Many real-world applications require LLMs to answer knowledge-intensive questions grounded in various data sources, including “multi-hop” questions that involve multiple sources and/or reasoning steps. Therefore, it is natural to monitor how LLMs’ ability to answer multi-hop questions evolves over time. We take a first step by measuring the drifts of a LangChain HotpotQA Agent, a pipeline to answer complex multi-hop questions similar to those from HotpotQA. This agent leveraged LLMs to search over Wikipedia passages to answer complex questions.

Multihop knowledge with LangChain

Key Observations:

  • There were significant drifts in the performance of both GPT-4 and GPT-3.5 over time when using the LangChain HotpotQA Agent.
  • GPT-4’s exact match rate improved from 1.2% in March to 37.8% in June, while GPT-3.5’s performance decreased by about 9% from March to June.
  • The changes in performance are attributed to the poor prompt stability, where the models failed to produce answers in the specific format required by the LangChain agent, leading to parsing errors.

This instability and failure to follow prompt formats indicate challenges in integrating LLMs into larger, real-world application pipelines and highlight the brittleness of current prompting methods amidst the evolving capabilities of LLMs.


5. Generating Code

In this code generation tasks, the evaluation is done specifically using problems from the “easy” category of LeetCode.

Generating Code

Key findings include:

  • There was a significant drop in the number of directly executable code generations by both GPT-4 and GPT-3.5 from March to June, with GPT-4’s executable code dropping from over 50% to 10%.
  • Both models showed a slight increase in verbosity in their code generations.
  • The decline in directly executable code is partly attributed to the models adding non-code text in their outputs, such as markdown formatting tags (‘’python) and additional comments, which made the code non-executable.
  • Despite the formatting issues, the correctness of the code itself improved after removing non-code text, as evaluated by the LeetCode online judge.

The overall trend indicates a decline in adherence to the formatting instructions provided, which raises concerns about the reliability of using LLMs for generating code within larger software pipelines.


6. Visual Reasoning

Visual reasoning might be the only task that GPT has improved over the time.

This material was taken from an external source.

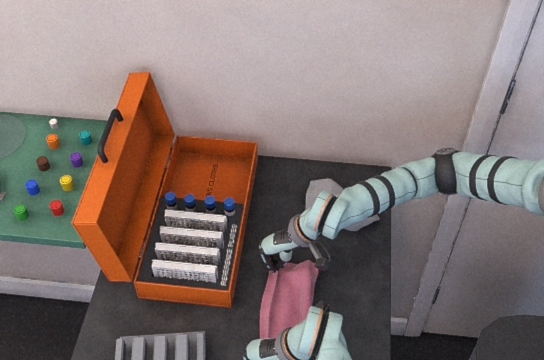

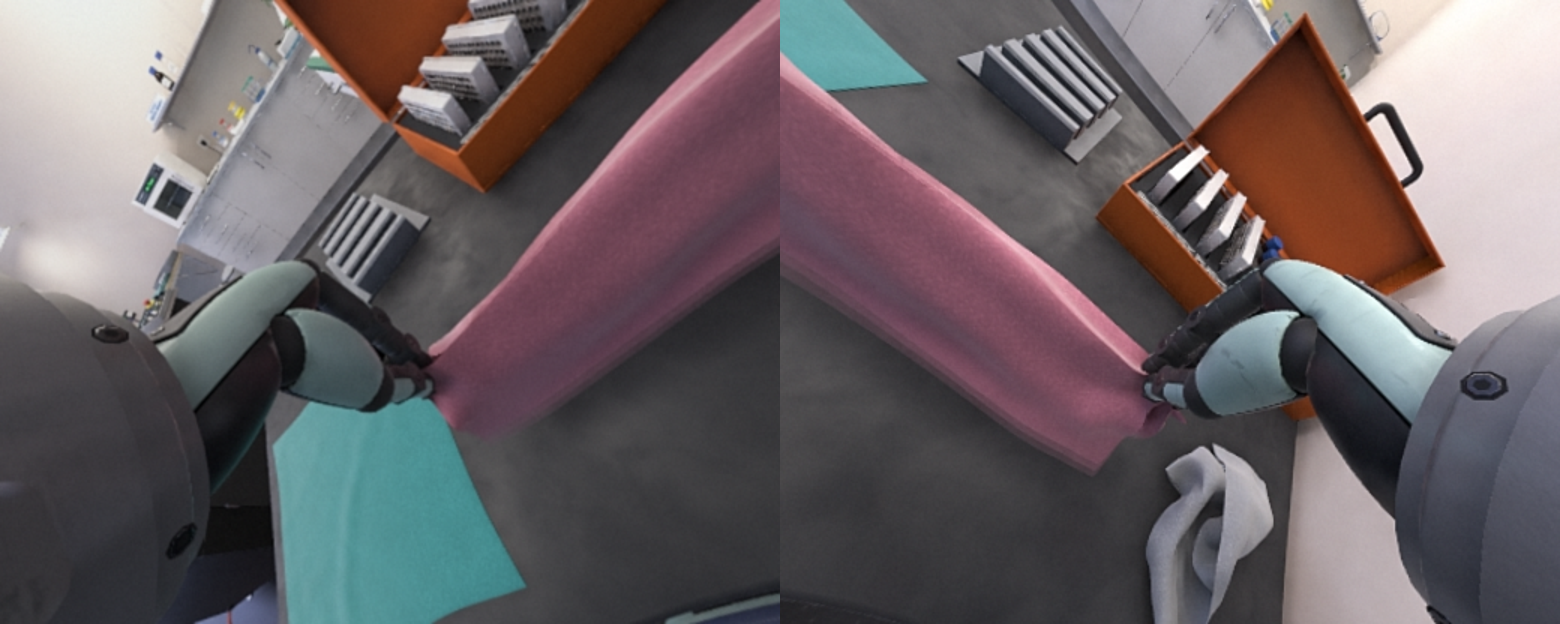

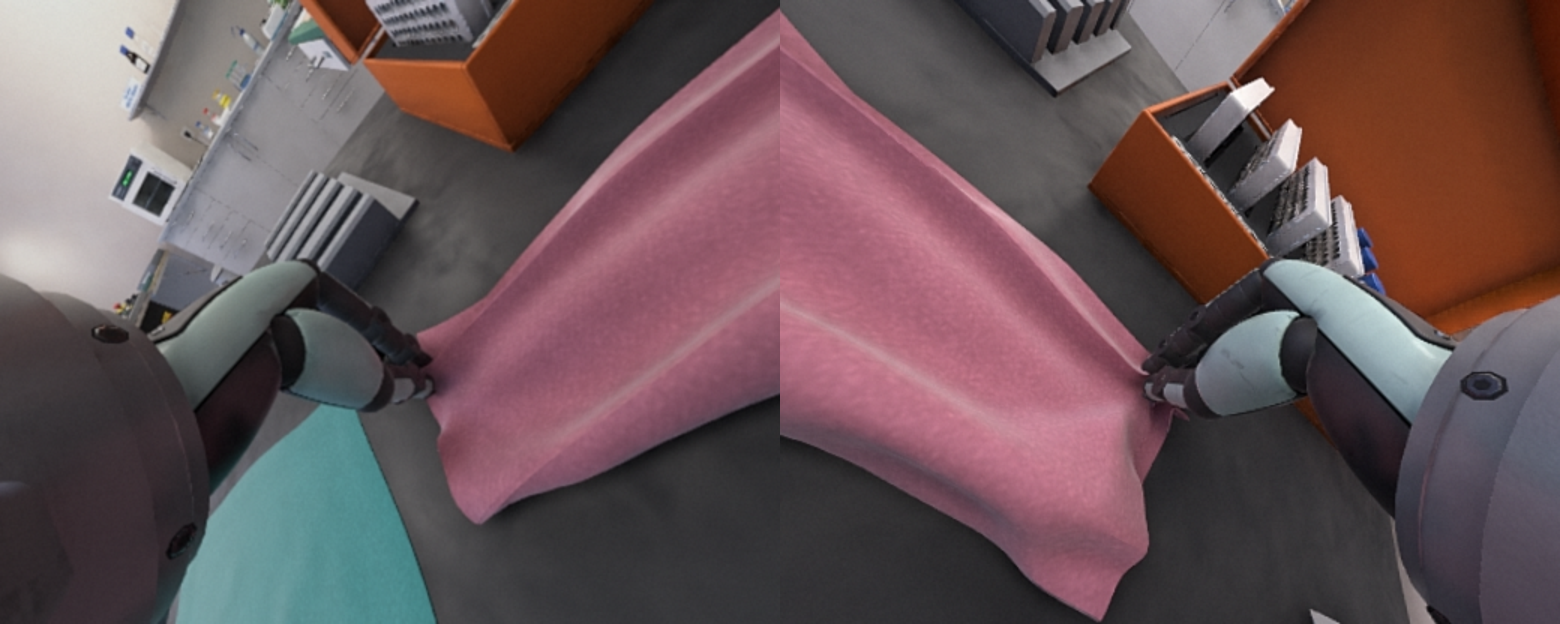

The task is to create a output grid corresponding to an input grid, based solely on a few similar examples. The Figure gives one example query from ARC. To show the visual objects to LLM services, we represent the input and output grids by 2-D arrays, where the value of each element denotes the color. The dataset contains 467 samples of LLM services that fits in all services context window.

Visual Reasoning using GPT


Conclusion

It is still not public why ChatGPT’s performance has dropped, but “AI drift” might be the reason. This behavior is extremely dangerous, while we think of running the whole company using AI agents, if it decides not to perform according to its original behavior then imagine the catastrophic damage that AI can cause us.

That’s the reason why it is important that model developers constantly monitor the performance of LLM and check its deviation from its original behavior. Methods and techniques performed in this paper can be a good starting point to quantify model drift.